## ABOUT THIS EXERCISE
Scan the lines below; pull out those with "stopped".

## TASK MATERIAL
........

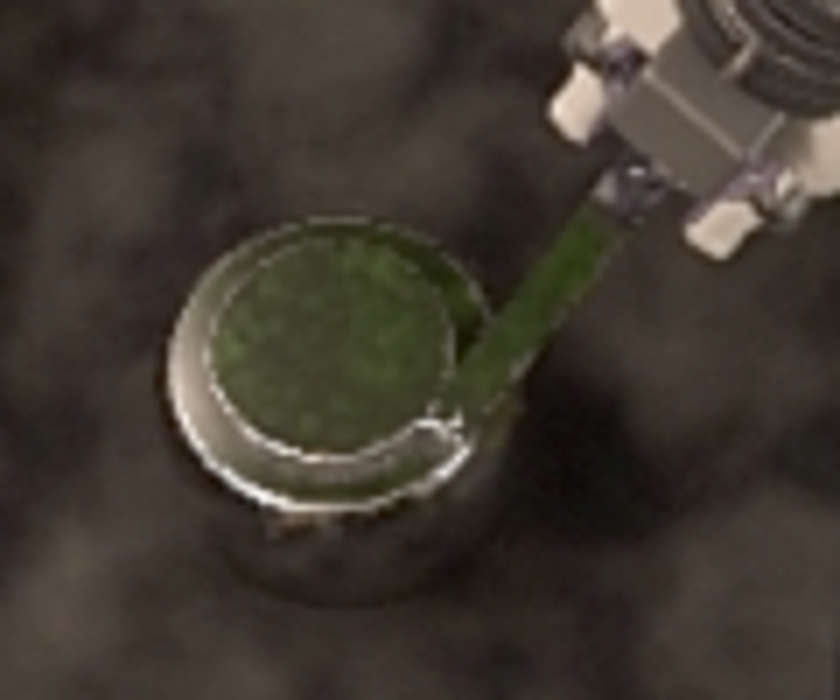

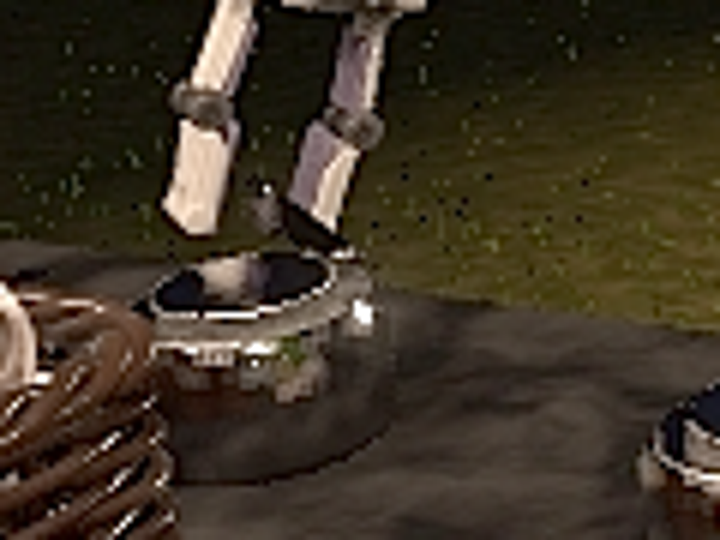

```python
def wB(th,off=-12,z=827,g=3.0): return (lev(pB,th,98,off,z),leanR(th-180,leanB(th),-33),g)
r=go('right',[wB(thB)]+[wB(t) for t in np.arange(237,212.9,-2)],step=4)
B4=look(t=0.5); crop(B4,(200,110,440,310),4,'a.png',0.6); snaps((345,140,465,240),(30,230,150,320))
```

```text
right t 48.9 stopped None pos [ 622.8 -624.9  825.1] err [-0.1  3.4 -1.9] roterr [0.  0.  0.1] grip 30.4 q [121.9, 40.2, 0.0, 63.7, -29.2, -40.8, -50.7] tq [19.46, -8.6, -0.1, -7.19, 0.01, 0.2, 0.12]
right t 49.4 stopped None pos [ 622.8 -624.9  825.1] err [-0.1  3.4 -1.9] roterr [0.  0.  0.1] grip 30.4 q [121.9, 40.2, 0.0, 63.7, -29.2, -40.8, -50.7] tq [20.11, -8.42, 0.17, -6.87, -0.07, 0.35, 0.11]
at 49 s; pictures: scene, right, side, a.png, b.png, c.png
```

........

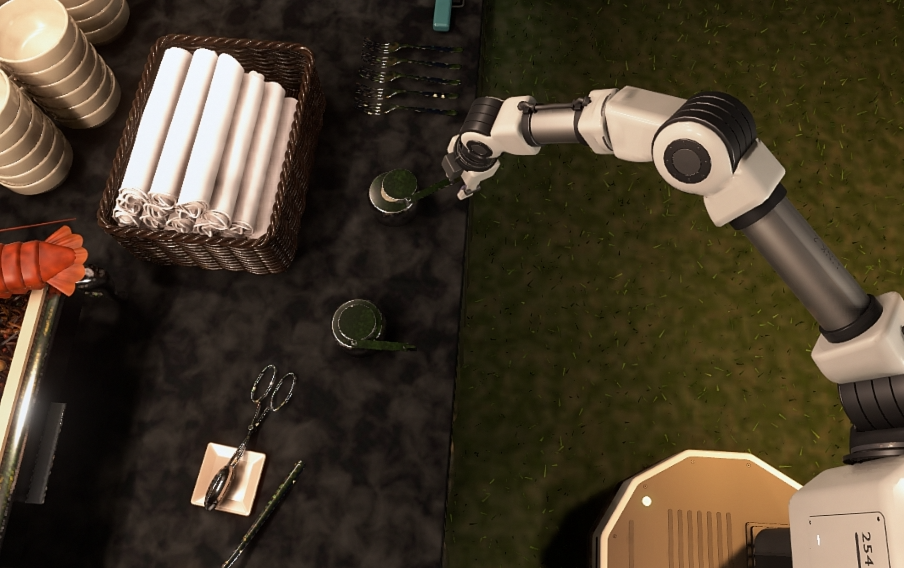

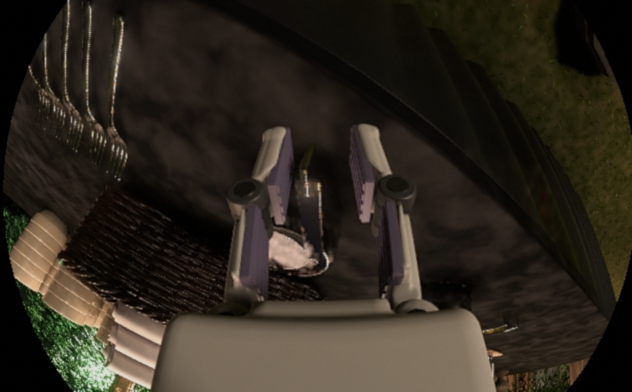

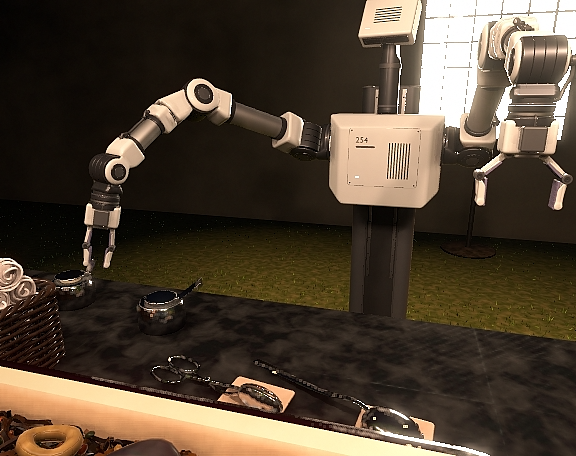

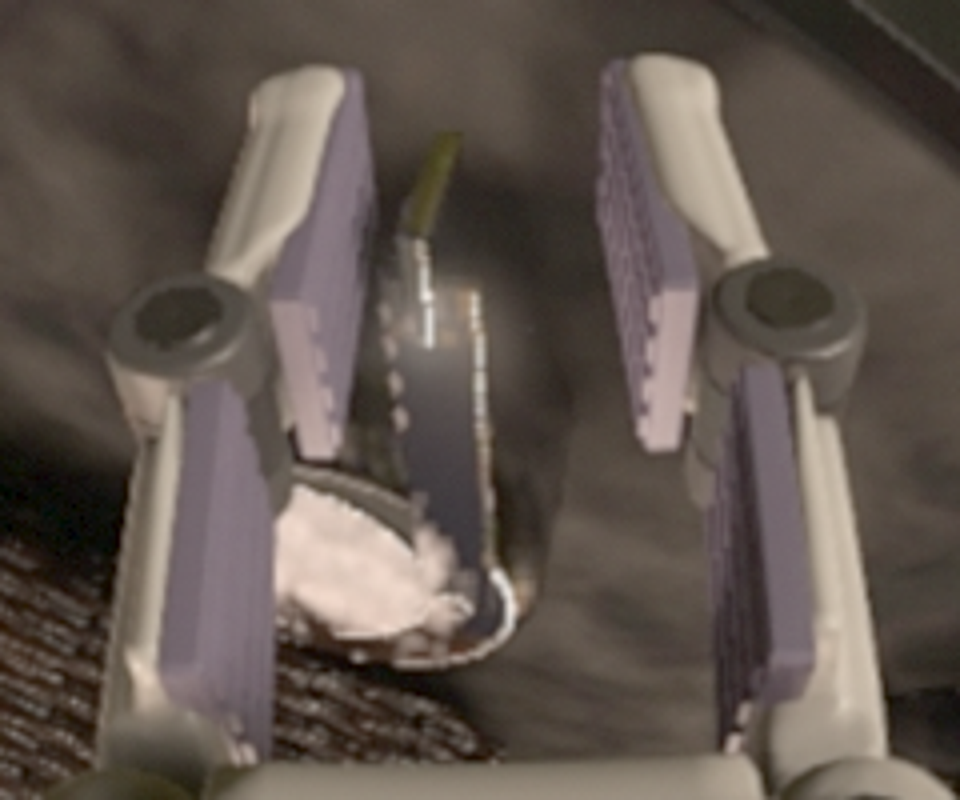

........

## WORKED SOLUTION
right t 48.9 stopped None pos [ 622.8 -624.9  825.1] err [-0.1  3.4 -1.9] roterr [0.  0.  0.1] grip 30.4 q [121.9, 40.2, 0.0, 63.7, -29.2, -40.8, -50.7] tq [19.46, -8.6, -0.1, -7.19, 0.01, 0.2, 0.12]
right t 49.4 stopped None pos [ 622.8 -624.9  825.1] err [-0.1  3.4 -1.9] roterr [0.  0.  0.1] grip 30.4 q [121.9, 40.2, 0.0, 63.7, -29.2, -40.8, -50.7] tq [20.11, -8.42, 0.17, -6.87, -0.07, 0.35, 0.11]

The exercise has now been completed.